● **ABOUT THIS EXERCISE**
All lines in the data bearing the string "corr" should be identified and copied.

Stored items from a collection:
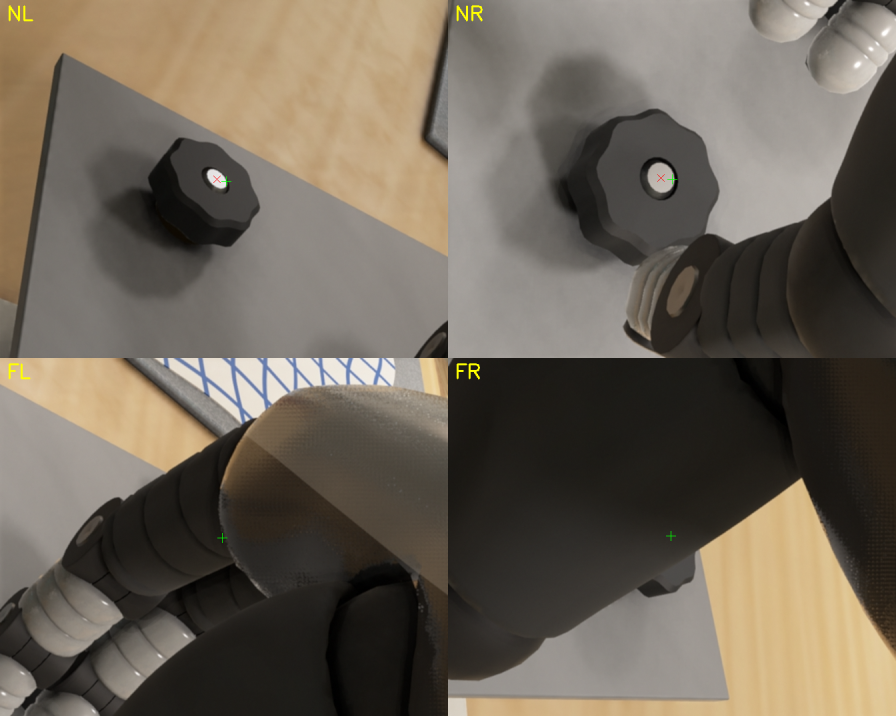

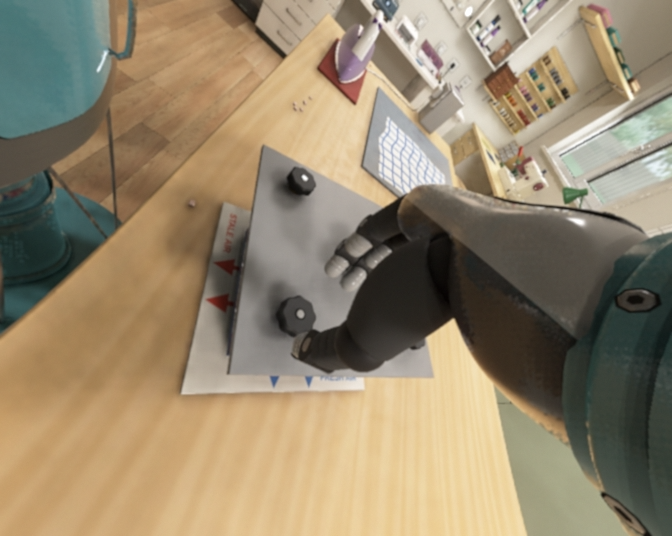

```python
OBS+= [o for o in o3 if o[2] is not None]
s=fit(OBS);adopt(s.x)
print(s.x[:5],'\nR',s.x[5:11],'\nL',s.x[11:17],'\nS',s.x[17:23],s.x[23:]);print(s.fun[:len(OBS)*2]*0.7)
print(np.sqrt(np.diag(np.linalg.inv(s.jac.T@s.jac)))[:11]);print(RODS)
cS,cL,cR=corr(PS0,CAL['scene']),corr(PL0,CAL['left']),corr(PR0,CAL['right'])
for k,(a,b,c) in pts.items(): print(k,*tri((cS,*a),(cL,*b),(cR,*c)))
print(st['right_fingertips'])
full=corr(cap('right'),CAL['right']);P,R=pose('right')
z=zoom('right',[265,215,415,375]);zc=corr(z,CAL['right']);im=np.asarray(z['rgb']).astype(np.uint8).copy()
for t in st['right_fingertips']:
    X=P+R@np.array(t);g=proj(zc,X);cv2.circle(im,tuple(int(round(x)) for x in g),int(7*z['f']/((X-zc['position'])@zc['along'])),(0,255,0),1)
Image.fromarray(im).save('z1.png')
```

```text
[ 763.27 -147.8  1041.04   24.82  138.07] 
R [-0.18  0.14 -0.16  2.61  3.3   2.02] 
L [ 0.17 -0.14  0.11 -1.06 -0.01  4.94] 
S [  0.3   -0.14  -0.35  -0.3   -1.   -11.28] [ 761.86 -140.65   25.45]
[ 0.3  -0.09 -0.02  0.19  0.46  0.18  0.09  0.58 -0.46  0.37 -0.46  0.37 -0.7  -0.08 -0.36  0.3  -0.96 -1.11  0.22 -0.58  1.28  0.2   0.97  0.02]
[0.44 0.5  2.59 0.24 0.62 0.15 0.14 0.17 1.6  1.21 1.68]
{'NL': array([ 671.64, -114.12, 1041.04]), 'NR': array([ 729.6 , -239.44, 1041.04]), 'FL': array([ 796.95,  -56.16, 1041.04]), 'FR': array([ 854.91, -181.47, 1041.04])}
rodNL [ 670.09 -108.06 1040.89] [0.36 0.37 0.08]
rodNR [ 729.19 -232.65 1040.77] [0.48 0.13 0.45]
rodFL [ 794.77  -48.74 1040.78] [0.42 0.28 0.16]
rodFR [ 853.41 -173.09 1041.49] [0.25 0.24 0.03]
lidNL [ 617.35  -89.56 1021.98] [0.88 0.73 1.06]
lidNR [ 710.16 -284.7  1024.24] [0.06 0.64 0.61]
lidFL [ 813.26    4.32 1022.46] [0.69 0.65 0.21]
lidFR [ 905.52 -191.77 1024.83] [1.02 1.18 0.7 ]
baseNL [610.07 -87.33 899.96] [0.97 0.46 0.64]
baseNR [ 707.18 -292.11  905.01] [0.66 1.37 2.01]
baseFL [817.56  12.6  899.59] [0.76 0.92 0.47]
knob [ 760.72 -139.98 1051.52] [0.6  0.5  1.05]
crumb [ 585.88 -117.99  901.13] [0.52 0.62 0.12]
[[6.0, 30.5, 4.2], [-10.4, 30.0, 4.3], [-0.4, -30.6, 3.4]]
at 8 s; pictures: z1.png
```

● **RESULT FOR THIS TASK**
cS,cL,cR=corr(PS0,CAL['scene']),corr(PL0,CAL['left']),corr(PR0,CAL['right'])
full=corr(cap('right'),CAL['right']);P,R=pose('right')
z=zoom('right',[265,215,415,375]);zc=corr(z,CAL['right']);im=np.asarray(z['rgb']).astype(np.uint8).copy()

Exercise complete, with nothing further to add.